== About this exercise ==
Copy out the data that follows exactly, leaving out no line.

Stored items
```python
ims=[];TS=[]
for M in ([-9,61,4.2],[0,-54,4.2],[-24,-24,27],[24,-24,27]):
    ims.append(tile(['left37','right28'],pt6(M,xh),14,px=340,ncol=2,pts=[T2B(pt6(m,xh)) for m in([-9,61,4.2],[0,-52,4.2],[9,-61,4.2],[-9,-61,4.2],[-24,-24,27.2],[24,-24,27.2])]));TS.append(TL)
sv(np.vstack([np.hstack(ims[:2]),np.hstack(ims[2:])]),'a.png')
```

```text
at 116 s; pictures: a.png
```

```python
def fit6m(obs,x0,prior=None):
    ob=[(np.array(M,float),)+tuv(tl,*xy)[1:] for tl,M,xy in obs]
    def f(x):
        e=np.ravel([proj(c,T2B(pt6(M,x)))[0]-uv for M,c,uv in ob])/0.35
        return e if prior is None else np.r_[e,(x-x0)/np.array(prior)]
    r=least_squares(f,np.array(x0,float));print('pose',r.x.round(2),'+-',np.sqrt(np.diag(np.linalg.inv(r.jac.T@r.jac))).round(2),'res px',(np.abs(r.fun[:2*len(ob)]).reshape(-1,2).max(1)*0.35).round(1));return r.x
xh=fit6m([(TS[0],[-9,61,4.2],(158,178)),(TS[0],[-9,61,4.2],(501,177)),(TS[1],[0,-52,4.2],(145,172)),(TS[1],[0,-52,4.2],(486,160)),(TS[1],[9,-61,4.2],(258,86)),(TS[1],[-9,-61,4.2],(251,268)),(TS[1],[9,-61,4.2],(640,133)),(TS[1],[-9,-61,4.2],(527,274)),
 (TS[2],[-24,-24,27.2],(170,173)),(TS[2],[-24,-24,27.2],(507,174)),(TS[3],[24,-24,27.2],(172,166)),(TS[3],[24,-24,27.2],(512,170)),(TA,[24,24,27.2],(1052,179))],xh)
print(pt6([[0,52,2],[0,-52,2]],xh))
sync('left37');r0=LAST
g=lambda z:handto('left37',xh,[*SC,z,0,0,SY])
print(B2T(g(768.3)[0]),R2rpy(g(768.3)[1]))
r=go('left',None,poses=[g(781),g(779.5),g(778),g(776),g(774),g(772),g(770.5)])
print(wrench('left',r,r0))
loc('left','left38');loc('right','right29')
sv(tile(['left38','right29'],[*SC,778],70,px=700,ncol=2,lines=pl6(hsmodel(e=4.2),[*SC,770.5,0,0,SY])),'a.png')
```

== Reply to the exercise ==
```python
ims=[];TS=[]
for M in ([-9,61,4.2],[0,-54,4.2],[-24,-24,27],[24,-24,27]):
    ims.append(tile(['left37','right28'],pt6(M,xh),14,px=340,ncol=2,pts=[T2B(pt6(m,xh)) for m in([-9,61,4.2],[0,-52,4.2],[9,-61,4.2],[-9,-61,4.2],[-24,-24,27.2],[24,-24,27.2])]));TS.append(TL)
sv(np.vstack([np.hstack(ims[:2]),np.hstack(ims[2:])]),'a.png')
```

```text
at 116 s; pictures: a.png
```

```python
def fit6m(obs,x0,prior=None):
    ob=[(np.array(M,float),)+tuv(tl,*xy)[1:] for tl,M,xy in obs]
    def f(x):
        e=np.ravel([proj(c,T2B(pt6(M,x)))[0]-uv for M,c,uv in ob])/0.35
        return e if prior is None else np.r_[e,(x-x0)/np.array(prior)]
    r=least_squares(f,np.array(x0,float));print('pose',r.x.round(2),'+-',np.sqrt(np.diag(np.linalg.inv(r.jac.T@r.jac))).round(2),'res px',(np.abs(r.fun[:2*len(ob)]).reshape(-1,2).max(1)*0.35).round(1));return r.x
xh=fit6m([(TS[0],[-9,61,4.2],(158,178)),(TS[0],[-9,61,4.2],(501,177)),(TS[1],[0,-52,4.2],(145,172)),(TS[1],[0,-52,4.2],(486,160)),(TS[1],[9,-61,4.2],(258,86)),(TS[1],[-9,-61,4.2],(251,268)),(TS[1],[9,-61,4.2],(640,133)),(TS[1],[-9,-61,4.2],(527,274)),
 (TS[2],[-24,-24,27.2],(170,173)),(TS[2],[-24,-24,27.2],(507,174)),(TS[3],[24,-24,27.2],(172,166)),(TS[3],[24,-24,27.2],(512,170)),(TA,[24,24,27.2],(1052,179))],xh)
print(pt6([[0,52,2],[0,-52,2]],xh))
sync('left37');r0=LAST
g=lambda z:handto('left37',xh,[*SC,z,0,0,SY])
print(B2T(g(768.3)[0]),R2rpy(g(768.3)[1]))
r=go('left',None,poses=[g(781),g(779.5),g(778),g(776),g(774),g(772),g(770.5)])
print(wrench('left',r,r0))
loc('left','left38');loc('right','right29')
sv(tile(['left38','right29'],[*SC,778],70,px=700,ncol=2,lines=pl6(hsmodel(e=4.2),[*SC,770.5,0,0,SY])),'a.png')
```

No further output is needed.